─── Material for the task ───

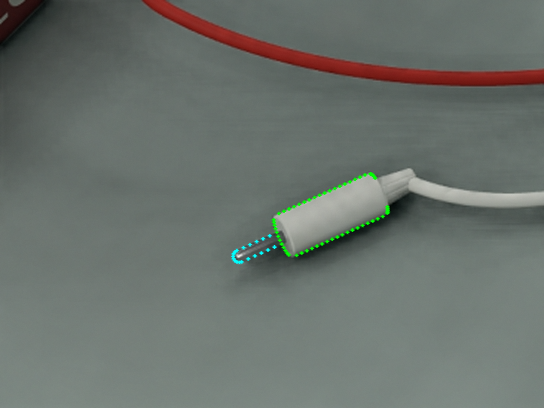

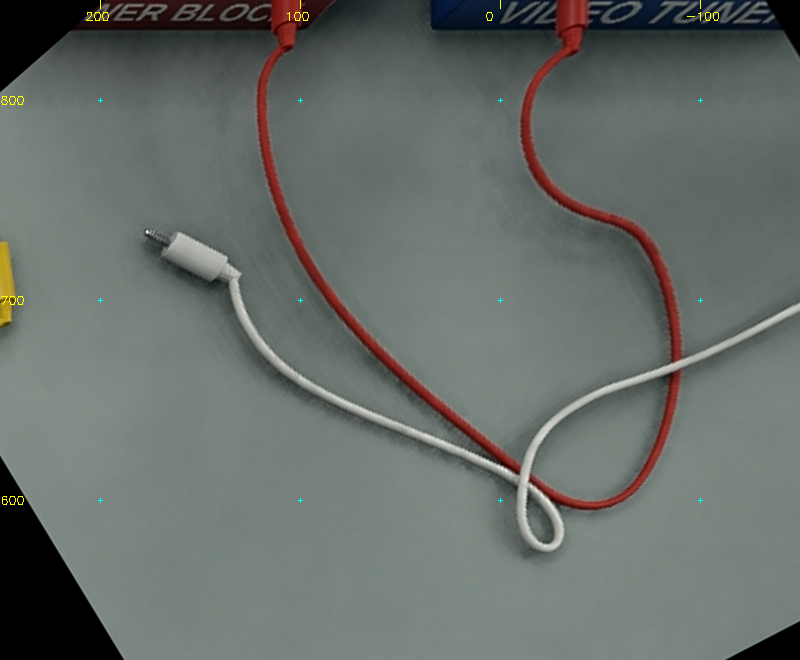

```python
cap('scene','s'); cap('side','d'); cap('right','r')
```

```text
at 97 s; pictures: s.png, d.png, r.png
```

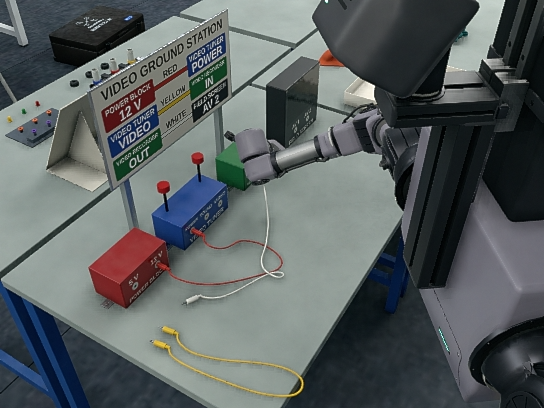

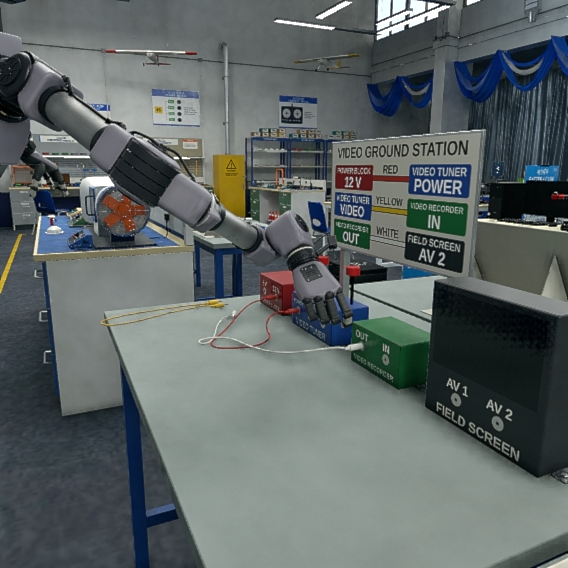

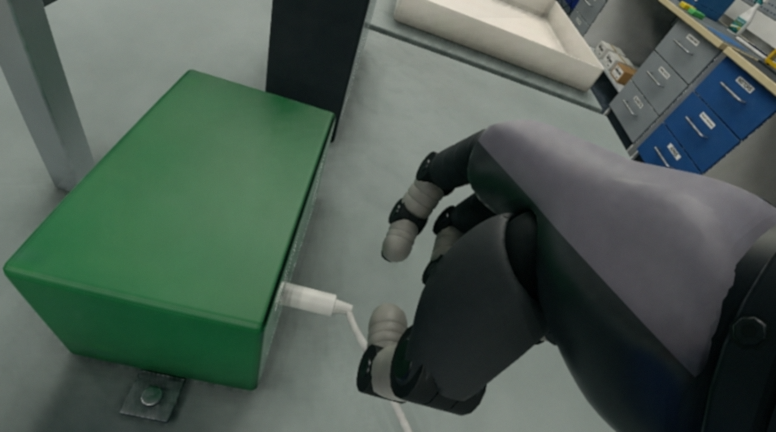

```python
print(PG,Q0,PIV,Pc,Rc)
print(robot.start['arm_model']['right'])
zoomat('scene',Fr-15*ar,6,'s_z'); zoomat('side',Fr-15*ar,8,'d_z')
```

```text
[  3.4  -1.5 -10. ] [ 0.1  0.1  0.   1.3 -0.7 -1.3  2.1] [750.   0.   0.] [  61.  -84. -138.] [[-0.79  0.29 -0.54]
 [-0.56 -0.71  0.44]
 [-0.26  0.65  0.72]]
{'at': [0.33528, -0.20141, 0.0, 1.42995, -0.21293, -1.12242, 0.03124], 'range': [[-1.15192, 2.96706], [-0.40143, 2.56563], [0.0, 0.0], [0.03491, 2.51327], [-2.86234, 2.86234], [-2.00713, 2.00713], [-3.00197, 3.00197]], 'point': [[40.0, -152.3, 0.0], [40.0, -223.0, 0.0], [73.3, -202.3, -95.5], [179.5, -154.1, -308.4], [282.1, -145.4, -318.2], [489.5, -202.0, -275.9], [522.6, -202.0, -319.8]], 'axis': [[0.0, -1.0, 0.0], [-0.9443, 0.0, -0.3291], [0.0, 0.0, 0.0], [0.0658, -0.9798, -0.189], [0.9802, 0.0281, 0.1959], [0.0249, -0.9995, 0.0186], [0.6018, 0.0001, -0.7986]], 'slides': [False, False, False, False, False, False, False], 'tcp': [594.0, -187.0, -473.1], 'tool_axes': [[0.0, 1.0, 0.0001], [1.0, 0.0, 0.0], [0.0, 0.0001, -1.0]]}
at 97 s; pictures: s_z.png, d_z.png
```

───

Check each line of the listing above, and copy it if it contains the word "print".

print(PG,Q0,PIV,Pc,Rc)
print(robot.start['arm_model']['right'])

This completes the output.